Taboo
The downside of hooking up with your housemate is that when he brings someone else home you hear it. I’m all for compersion but earlier that night he’d said he would be in my bed. What happened: I was having a shitty night and texted him about it while he was at the club with the boys.
“Be home at 2:12,” he said, the precision inspiring confidence, “and then I’ll give you all the snuggles you deserve.”
At 2:20 he called me. “Hey roomie,” he said. “There’s a girl outside, do you mind letting her in?”
I did, but I did.
“Hiii,” she says, there on my stoop, shifting her weight from one foot to the other like she has to use the bathroom.
She is gangly, I think, and then I think I’m a bitch for thinking it.
In college hooking up with a housemate was taboo. We had an expression, “House booty is bad booty.” People would call it incestuous, and I hate that because that’s not what incest fucking is.
The downside of being good at sex is that the guys who don’t want to commit to you text you out of the blue at one in the morning and you think it’s because they actually care enough to check how you’re doing but it’s actually because they just want to put together a threesome with you and the person they got serious with. It feels shitty, and I tell my housemate about this and that’s why he said he’d comfort me before he blew me off. Then, because I have no filter at three in the morning, I tell him that feels shitty, too. He knocks on my door in the middle of the night but I don’t answer, just turn my music up louder, like he’s my fucking father.

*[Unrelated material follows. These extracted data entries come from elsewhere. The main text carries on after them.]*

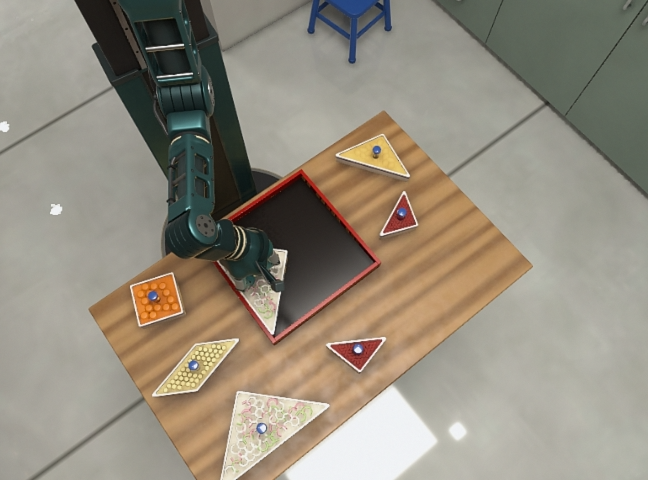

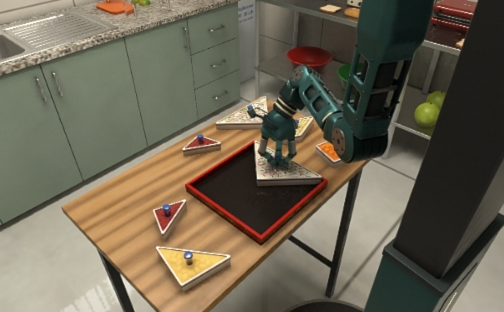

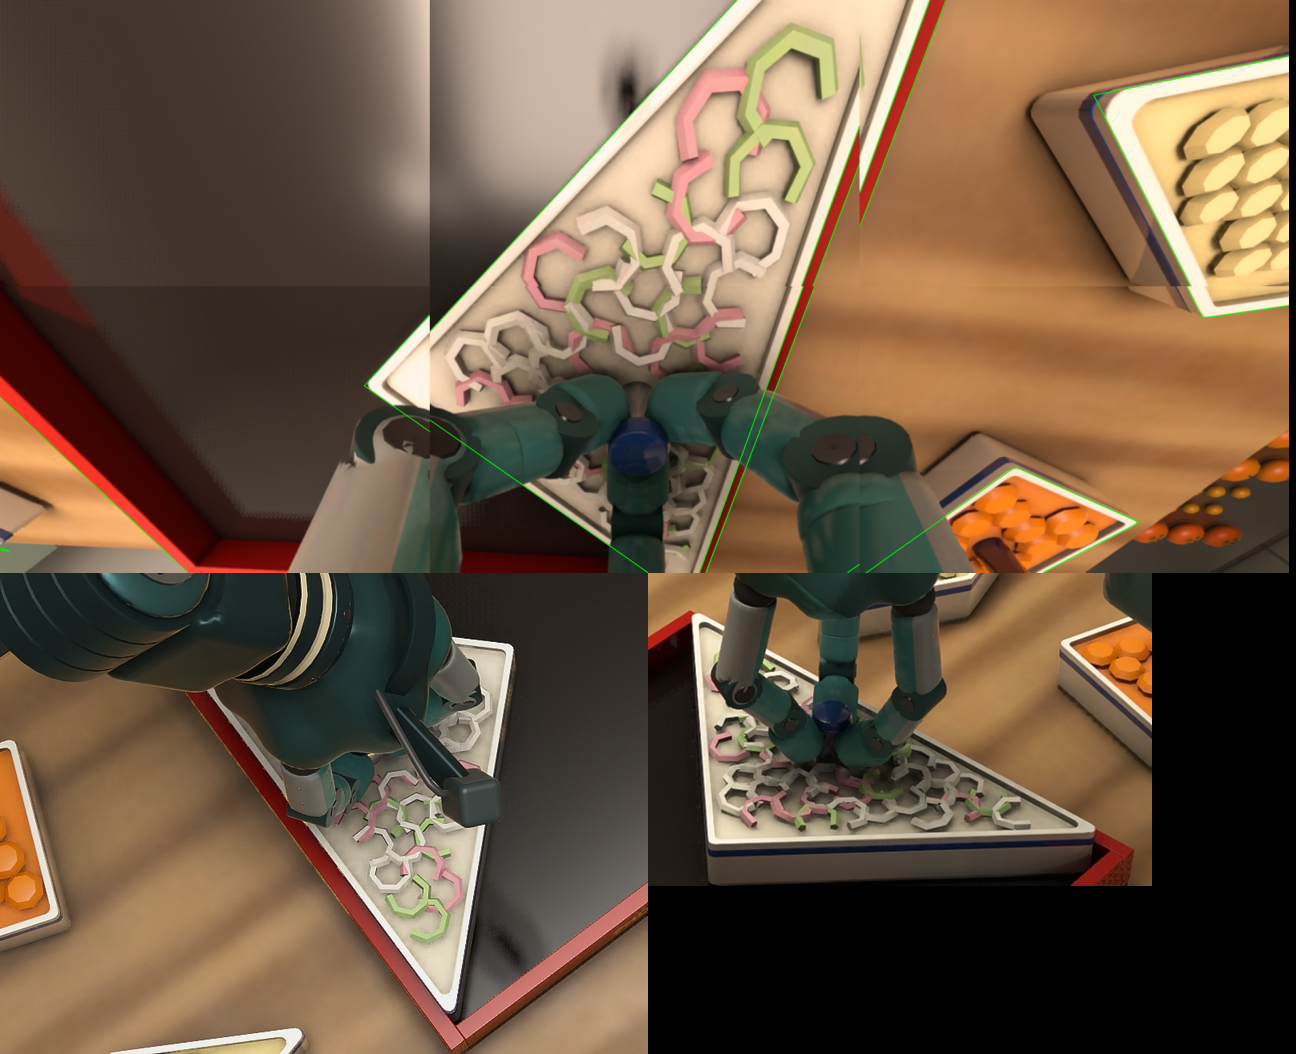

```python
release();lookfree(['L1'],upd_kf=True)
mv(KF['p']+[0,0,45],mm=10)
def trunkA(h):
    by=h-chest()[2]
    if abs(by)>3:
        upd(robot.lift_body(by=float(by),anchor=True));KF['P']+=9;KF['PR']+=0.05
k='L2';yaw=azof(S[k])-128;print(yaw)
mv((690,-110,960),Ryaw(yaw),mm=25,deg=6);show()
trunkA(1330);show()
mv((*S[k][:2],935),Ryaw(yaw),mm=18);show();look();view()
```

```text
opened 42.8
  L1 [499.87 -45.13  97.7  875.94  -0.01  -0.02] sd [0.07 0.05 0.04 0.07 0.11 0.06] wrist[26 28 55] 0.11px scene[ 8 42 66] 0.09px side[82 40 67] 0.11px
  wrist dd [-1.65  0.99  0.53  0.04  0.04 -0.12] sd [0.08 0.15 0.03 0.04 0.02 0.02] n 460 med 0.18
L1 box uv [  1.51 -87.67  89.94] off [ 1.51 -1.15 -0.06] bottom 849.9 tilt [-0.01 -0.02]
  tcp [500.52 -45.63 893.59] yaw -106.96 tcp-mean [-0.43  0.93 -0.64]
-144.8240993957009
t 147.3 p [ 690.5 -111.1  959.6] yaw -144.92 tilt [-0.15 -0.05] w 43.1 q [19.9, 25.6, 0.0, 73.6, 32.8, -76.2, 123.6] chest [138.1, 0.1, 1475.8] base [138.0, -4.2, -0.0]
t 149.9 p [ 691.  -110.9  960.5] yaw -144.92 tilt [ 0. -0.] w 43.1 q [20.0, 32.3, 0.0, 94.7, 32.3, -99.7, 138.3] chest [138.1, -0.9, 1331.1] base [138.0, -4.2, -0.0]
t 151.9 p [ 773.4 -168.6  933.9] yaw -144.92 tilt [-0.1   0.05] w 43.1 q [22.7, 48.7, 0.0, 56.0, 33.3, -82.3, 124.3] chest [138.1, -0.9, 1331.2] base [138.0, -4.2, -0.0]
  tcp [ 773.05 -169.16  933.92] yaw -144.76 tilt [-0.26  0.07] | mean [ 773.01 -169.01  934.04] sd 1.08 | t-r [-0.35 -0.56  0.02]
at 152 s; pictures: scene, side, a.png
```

Long ago I got it into my head that when it comes to sex, all experience is good experience. I had to believe that to survive some of those experiences (closet, basement). When I was eight a girl sat next to me on the school bus and told me I was ugly and I did feel it with my thick thighs and braces but I didn’t want to cry in front of her so I laughed instead, wild and without mirth, head thrown back then doubled over, insane laughter, and I didn’t stop until she looked scared and moved away. Long ago I started fucking like that. Like anything is cool and nothing hurts. The other person always taps out first.
As I lay there listening to my housemate’s squeaky bedframe and gangly girl’s chatter I look up at the ceiling. I own this device that projects stars as little green lights, swirling. Looking at this artificial cosmos I think of how growing up I learned to pray, and how I still talk to God, even though I’m not sure He’s real, in full paragraphs—but some nights, like tonight, all I say is please. Eventually I can’t hear them anymore and I turn off the star projector. One star, one winking light remains. Envy’s green eye: my smoke detector. Heat rises, I think as I take the batteries out. Come to the thought of setting a fire.